Data collection took
place from October 2001 to December 2001. One questionnaire
was mailed to each pedagogical manager. A letter of
transmittal was sent with the material, introducing
the researcher and explaining the content of the research,
as well as a self-addressed stamped envelope.
The results of the statistical analysis
and the findings
A total of 79 questionnaires
were answered, representing a response rate of 92%.
After the initial analysis the result was a number
of 75 pedagogical managers representing 92 schools.
This happened because, as explained before, some schools
have more than one pedagogical manager and in other
cases one pedagogical manager is responsible for more
than one school. The number used for the statistical
analysis was 92: the number of schools under the responsibility
of the 75 pedagogical managers. The ones who were responsible
for two or more schools had their answers repeated
as many times as the number of schools they represented.

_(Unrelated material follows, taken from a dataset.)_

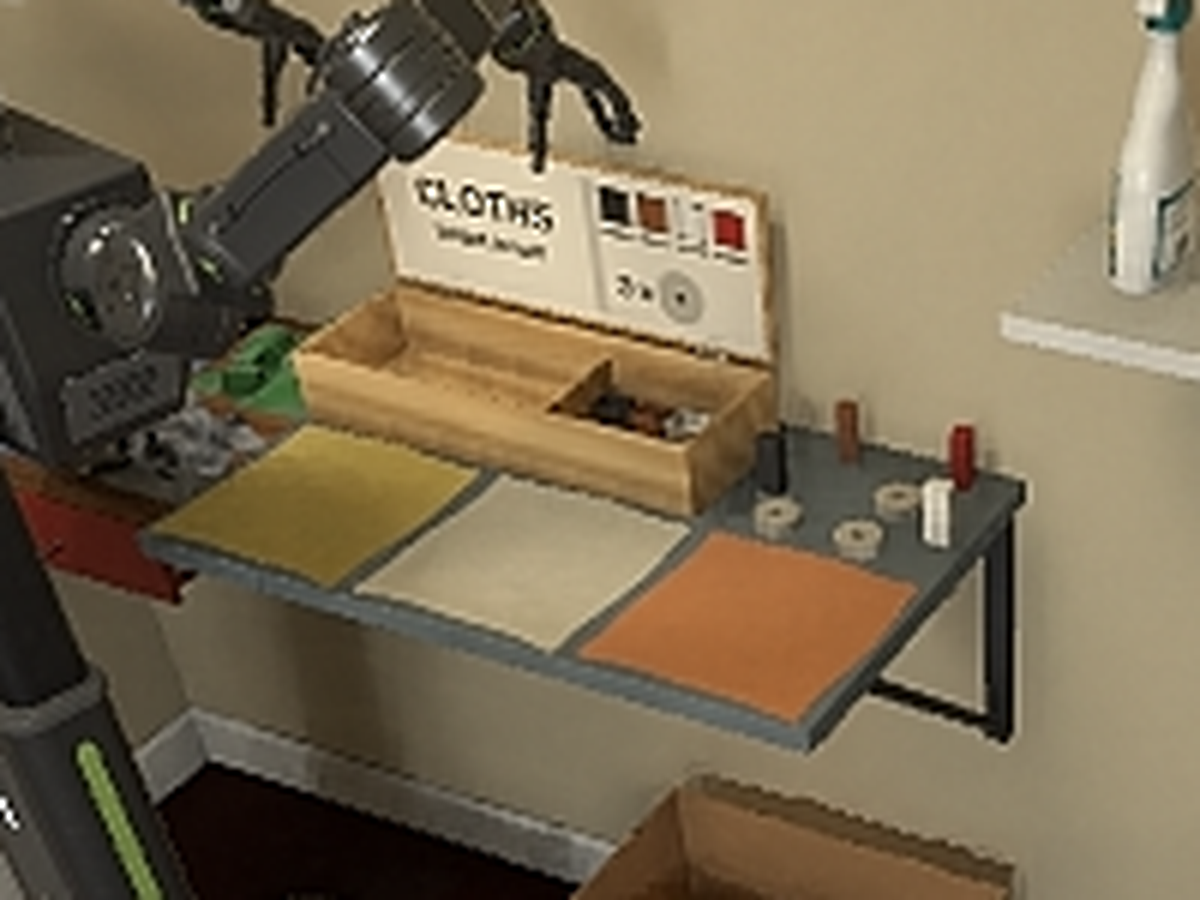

Characteristics of the pedagogical managers
The 92 schools analyzed
are represented by 64 (69,57%) female pedagogical managers
and 28 (30,43%) males. As to the age, 43 (46,74%) pedagogical
managers are between 31-40 years old and 29 (31,48%)

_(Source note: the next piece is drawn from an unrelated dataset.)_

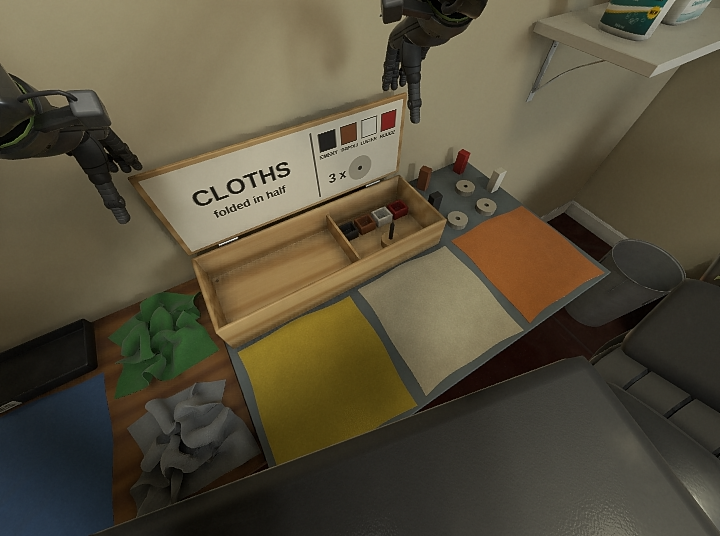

are older than 40 years. As to the educational background,
most of the respondents (59,78%) have a university
degree and 33,69% are specialists or have a master’s
It was also investigated
if the pedagogical managers were actively teaching.

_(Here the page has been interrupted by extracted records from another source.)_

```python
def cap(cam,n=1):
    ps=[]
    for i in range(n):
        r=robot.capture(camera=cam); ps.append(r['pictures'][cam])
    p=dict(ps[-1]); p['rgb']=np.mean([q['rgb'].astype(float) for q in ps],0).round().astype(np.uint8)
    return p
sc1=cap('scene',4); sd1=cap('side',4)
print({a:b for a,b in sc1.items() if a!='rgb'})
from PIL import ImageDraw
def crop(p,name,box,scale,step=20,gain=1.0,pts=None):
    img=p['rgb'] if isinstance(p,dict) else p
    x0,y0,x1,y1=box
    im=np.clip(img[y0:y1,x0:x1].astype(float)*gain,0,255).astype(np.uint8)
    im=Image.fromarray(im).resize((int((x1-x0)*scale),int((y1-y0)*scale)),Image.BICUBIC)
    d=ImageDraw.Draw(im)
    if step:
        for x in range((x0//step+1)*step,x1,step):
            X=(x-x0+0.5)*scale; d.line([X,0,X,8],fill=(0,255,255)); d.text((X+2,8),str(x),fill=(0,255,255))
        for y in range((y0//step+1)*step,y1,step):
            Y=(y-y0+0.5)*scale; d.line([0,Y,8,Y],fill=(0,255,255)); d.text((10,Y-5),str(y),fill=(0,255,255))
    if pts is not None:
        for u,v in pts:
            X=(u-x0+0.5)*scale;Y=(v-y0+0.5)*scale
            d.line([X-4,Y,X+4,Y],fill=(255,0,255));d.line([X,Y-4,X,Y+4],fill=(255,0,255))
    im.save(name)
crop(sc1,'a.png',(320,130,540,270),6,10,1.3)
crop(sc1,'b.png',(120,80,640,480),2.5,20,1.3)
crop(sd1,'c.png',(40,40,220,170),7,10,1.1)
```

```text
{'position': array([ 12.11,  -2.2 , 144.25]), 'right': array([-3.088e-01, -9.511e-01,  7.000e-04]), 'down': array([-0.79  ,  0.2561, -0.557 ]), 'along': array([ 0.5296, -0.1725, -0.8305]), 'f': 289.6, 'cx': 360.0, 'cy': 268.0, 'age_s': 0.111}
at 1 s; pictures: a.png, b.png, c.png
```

79 (85,87%) of the respondents answered affirmatively.
Most of the respondents have, therefore, the practical
perspective of the classroom, besides their position
as pedagogical managers.
In analyzing the
answers about who is responsible for the pedagogical
decisions at the schools, the following facts were
obtained: in 16,30% of the schools only the director
is responsible for the pedagogical decisions and in
also 16,30% of the schools the directors and the pedagogical
coordinators work together. In 8,70% of the schools
only the owner is responsible for the pedagogical decisions.
Besides, it can also be inferred that in 37 schools
(40,22%) there is only one position holding the pedagogical
responsibility. In other 35 schools (38,03%) two positions
hold the pedagogical responsibility. In 13 schools
(14,14%) three positions share the pedagogical work.
In 4 schools (4,34%) four positions share the pedagogical
area and in 1 school (1,09%) five positions make the
pedagogical decisions. In summary, in 78,25% of the
schools the pedagogical decisions are made by just
a small number of people. It proves the importance
of the pedagogical manager at the language schools
of Curitiba. Only in 1 school (1,09%) the teachers
were the only ones in charge of the pedagogical area.
And in 19 schools (20,65%) they have some participation
in the pedagogical decisions. In relation to how long
they have performed the function of pedagogical coordinators,
most of them (64,13%) have been in the present position
for less than eight years. The remainder have been
in the present position for more than eight years.
The dynamics of language schools and
the adoption of the Internet
It was explicitly
asked if the school used the Internet as a teaching
tool. The results show that 51 schools (55,43%) use
the Internet with this objective while 41 (44,57%)
do not use it. The percentage of schools that have
an institutional home page is of 70,65%.
One of the questions
investigated the amount of training the participants
received on the use of the Internet as a teaching tool.
Results indicate that 40 participants (43,48%) did
not receive any training; 29 participants (31,52%)
had between 1-6 hours of training, while 8 participants
(8,69%) had between 7-12 hours of training. Only 12
participants (13,04%) had 16 or more hours of training.
Data suggest that all of those who received more than
6 hours of training on the use of the Internet as a
teaching tool, effectively use it for this purpose.
In a complementary
way, among the ones who do not adopt the Internet,
are the majority who did not receive any training on
the subject or that received up to 6 hours of training.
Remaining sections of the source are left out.